Mobile Marketing Audits and Provisioning are Getting Better Eyes

In addition, to the recent FTC announcement, we’ve noticed a few other regulatory changes from the major mobile carriers. It is possible that these two events are separate, but they seem too coincidental. With 2008 being a break-out year for mobile, the regulating bodies are putting forth their best effort to protect the sensitivity of mobile numbers.
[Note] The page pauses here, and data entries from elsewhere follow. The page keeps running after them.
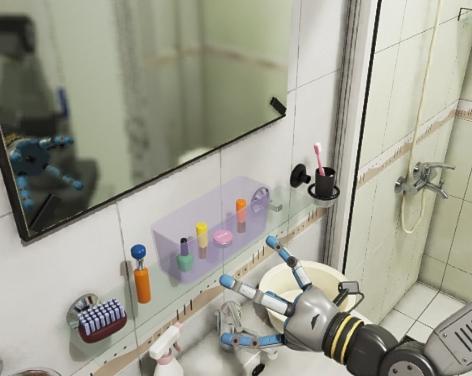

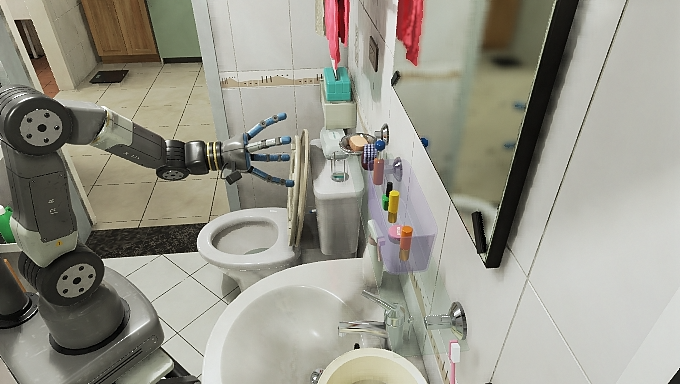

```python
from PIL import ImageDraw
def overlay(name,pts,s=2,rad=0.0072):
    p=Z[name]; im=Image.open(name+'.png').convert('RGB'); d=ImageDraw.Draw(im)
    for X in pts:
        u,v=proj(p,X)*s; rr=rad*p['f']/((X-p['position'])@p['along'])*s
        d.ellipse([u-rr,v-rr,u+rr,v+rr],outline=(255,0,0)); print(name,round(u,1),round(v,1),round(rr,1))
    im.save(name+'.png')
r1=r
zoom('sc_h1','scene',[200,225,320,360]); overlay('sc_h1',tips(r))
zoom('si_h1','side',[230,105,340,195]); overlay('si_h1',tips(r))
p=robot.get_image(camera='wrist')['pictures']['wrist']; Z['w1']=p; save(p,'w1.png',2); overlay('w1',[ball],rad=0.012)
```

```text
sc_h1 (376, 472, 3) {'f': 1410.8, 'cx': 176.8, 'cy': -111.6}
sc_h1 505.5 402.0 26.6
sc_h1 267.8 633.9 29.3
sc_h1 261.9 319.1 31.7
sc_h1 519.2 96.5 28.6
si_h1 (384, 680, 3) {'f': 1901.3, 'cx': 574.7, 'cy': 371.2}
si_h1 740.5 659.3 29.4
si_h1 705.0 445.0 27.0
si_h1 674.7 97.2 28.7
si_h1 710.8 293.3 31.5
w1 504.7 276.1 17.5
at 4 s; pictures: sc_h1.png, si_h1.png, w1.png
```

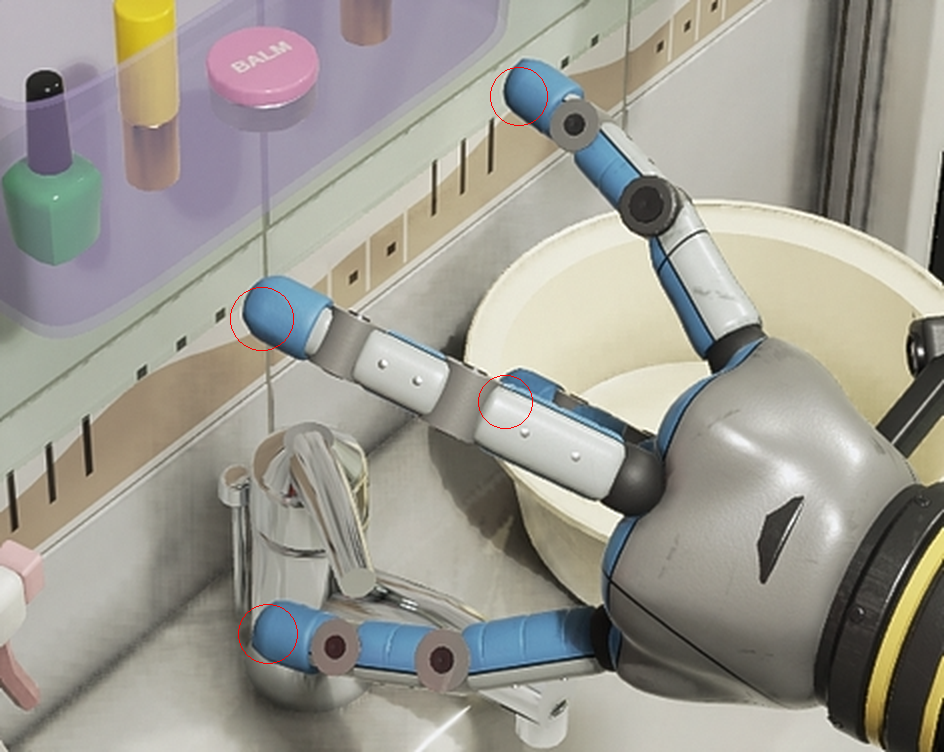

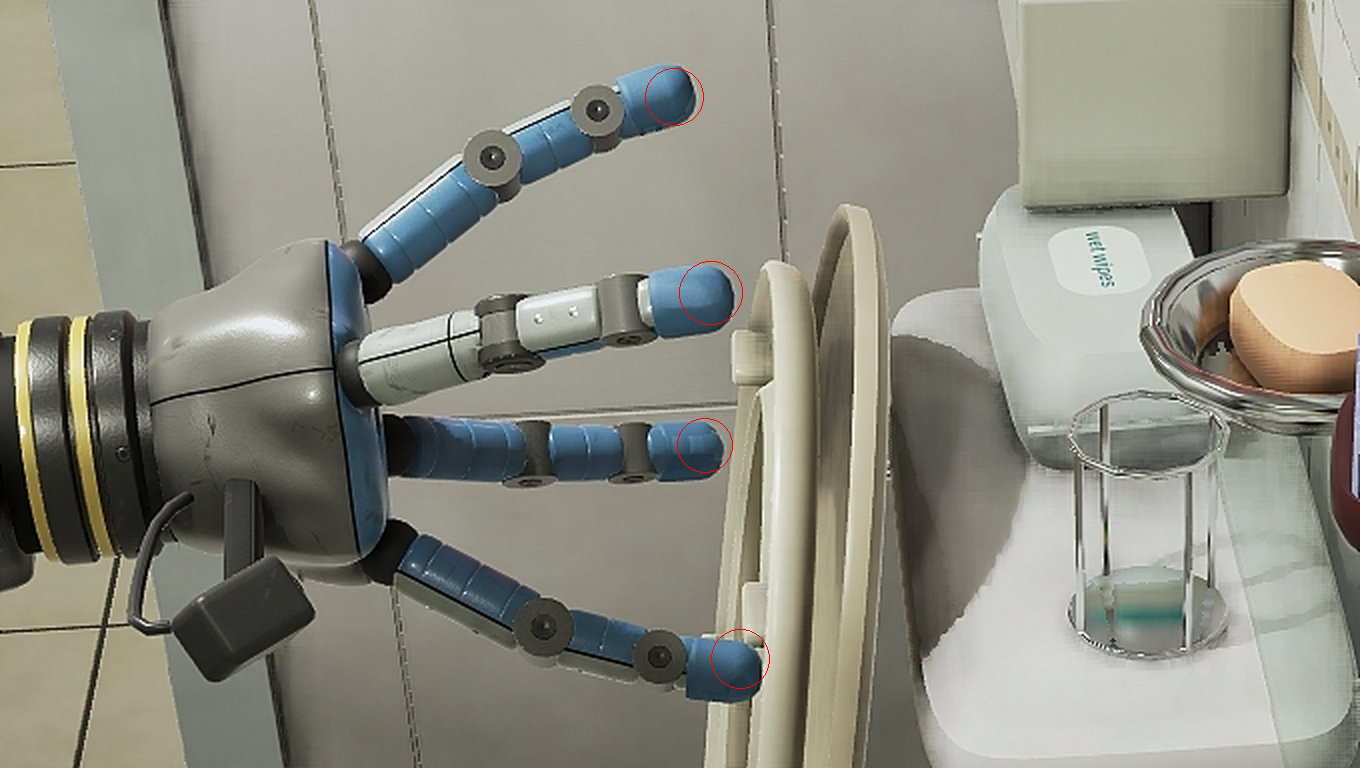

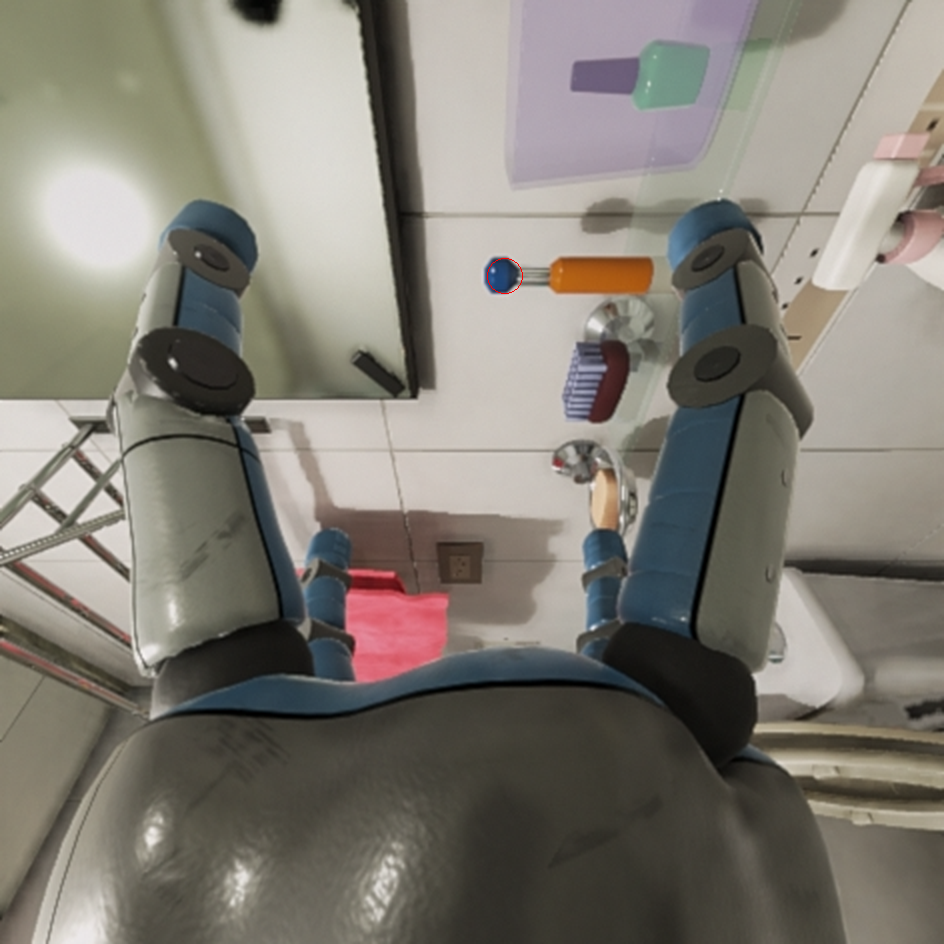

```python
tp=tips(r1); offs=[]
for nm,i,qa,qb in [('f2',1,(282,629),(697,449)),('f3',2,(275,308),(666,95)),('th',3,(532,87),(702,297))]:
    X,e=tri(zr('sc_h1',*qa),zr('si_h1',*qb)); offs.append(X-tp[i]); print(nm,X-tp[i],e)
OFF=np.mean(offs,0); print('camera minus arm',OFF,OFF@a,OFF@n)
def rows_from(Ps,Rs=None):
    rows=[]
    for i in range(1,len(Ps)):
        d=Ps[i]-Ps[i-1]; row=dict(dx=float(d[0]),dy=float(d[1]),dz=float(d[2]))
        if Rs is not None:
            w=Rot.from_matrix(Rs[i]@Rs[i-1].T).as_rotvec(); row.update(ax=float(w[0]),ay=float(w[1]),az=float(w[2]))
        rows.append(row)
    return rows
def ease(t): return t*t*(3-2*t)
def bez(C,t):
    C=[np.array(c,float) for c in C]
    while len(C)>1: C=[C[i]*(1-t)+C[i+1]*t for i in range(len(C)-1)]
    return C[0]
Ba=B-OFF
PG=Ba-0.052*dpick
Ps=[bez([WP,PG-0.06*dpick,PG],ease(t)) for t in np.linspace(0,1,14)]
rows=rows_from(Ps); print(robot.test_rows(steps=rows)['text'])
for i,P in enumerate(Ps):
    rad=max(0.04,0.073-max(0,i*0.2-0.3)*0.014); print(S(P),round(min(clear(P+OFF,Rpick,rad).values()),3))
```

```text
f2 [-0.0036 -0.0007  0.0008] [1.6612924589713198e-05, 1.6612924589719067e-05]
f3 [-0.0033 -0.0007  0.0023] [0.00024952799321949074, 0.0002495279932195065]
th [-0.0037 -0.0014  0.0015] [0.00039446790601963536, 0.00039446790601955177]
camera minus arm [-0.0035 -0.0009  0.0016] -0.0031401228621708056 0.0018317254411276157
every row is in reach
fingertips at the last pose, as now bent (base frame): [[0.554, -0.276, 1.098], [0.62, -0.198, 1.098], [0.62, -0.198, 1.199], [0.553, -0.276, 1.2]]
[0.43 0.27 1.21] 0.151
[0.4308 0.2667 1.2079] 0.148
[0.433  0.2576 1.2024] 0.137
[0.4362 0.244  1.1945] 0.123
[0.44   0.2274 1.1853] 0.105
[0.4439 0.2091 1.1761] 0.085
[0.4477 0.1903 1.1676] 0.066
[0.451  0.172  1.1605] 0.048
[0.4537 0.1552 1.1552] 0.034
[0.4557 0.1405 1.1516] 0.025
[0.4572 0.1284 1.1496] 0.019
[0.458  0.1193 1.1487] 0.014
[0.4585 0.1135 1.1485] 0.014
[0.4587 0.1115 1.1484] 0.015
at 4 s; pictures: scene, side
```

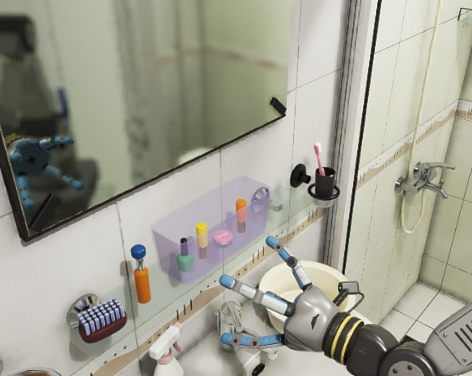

Once a short code has been purchased with the Common Short Code Authority it must be provisioned with each of the mobile carriers. Part of this process includes submitting a detailed program summary outlining everything from the program’s sample message flow, to the expected traffic volume. Each carrier has a different process for managing these applications.  Some, like AT&T, prefer a short approval process (2-4 weeks) whereas others, like Verizon, have a longer process (6-8 weeks).  AT&T’s method was supported by ongoing monthly audits, whereas Verizon preferred to complete all due diligence upfront. This makes for an interesting process to manage.
In the most recent weeks, we’ve seen a significant change in the requirements for the submission process. AT&T has begun taking more upfront time to approve programs and all of the carriers are more detailed in their acceptable use requirements. This has pushed AT&T’s approval timeline from 2-4 weeks to the 6-8 week mark. Without a doubt, this is an effort of the mobile carriers to protect their consumers and minimize any chances of a marketer abusing the technology.
Mobile carriers that audit ongoing programs are making sure that the program hasn’t changed from what was approved. They do this to prevent scams, but mostly to make sure that each consumer has a positive experience with each program. Many carriers realize that consumers do not differentiate an SMS content provider from their actual mobile carrier, so SPAM or faulty programs are often a poor reflection on the carrier. The FTC is taking a bit of a different route and acting as a second auditor across all mobile programs. The FTC’s main goal is to protect the under-eighteen crowd from aggressive marketers by scanning for misleading messages. This is a different angle that indirectly protects the mobile marketing industry because it reduces the likelihood of SPAM, which would desensitize mobile consumers.
While the carrier’s reaction to these events have created more policies for program summission, the additional few weeks to launch a program are significantly outweighed by the benefits of a well protected marketing medium. But even with these regulations, marketers still must do their part.